Rumania, once a mere princedom attached to the Sultanate of Turkey, won independence and the rank of Kingdom under her first Bratianu Premier, famed Ion (John) the Great in 1881. His son, also Ion and also great, saw the Rumanian House of Hohenzollern safely through the War, which brought the nation huge new territories. He induced flamboyant Queen Marie's quiet husband (whose name, already forgotten, was Ferdinand) to exact the abdication of Crown Prince Carol. When King Ferdinand died and Carol's son Mihai became Rumania's "Boy King" (TIME, Aug. 1, 1927), Rumanians said "It is now Ion who reigns and rules," but later that same year grizzled, astute old Ion Bratianu died, leaving the Premiership to his brother Vintila.

Followed the famed "March on Bucharest" of 60,000 unarmed, peaceful peasants who squatted, sprawled and slept all over the muddy streets of the capital in protest against the Dynasty of Bratianu. Finally Vintila, far less able and astute than Ion, was forced to resign. Advised by Rumania's three Regents, Boy King Mihai appointed as Premier the National Peasant Party leader, chipper little Professor luliu Maniu, who arrived at the Royal Palace with his new Cabinet list scribbled on a crumpled bit of paper, exclaiming "Here it is!" (TIME, Nov. 19, 1928).
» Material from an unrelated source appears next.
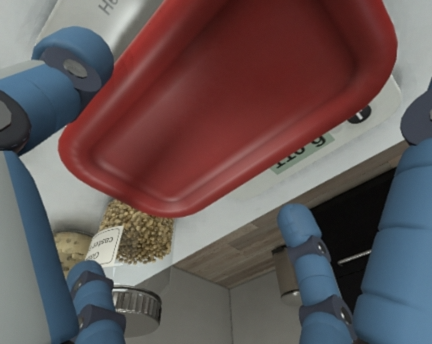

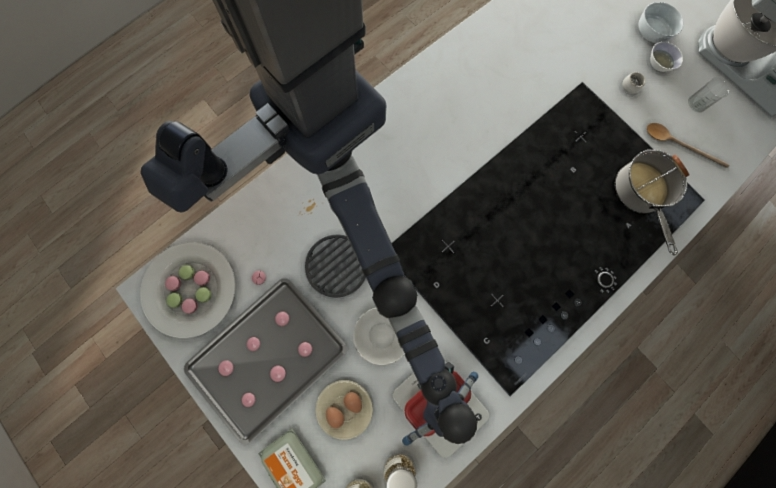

Two years later the Dynasty of Bratianu seemed definitely down & out when scapegrace Carol (whom Ion had forced to abdicate) returned amid delirious triumph to Bucharest, thrust aside his own son, Boy King Mihai, and became King Carol II by an act of the Rumanian Parliament against which trembling old Vintila Bratianu alone had the courage to vote "No!" The rest of the Bratianu National Liberal Party abstained from voting and broken-hearted Vintila died later of apoplexy. King Carol ousted Mihai's mother, Queen Helen (now resident in England under the special favor and protection of George V), and brought to Bucharest his flaunting, red-haired Jewish mistress, Magda Lupescu, daughter of a junk dealer.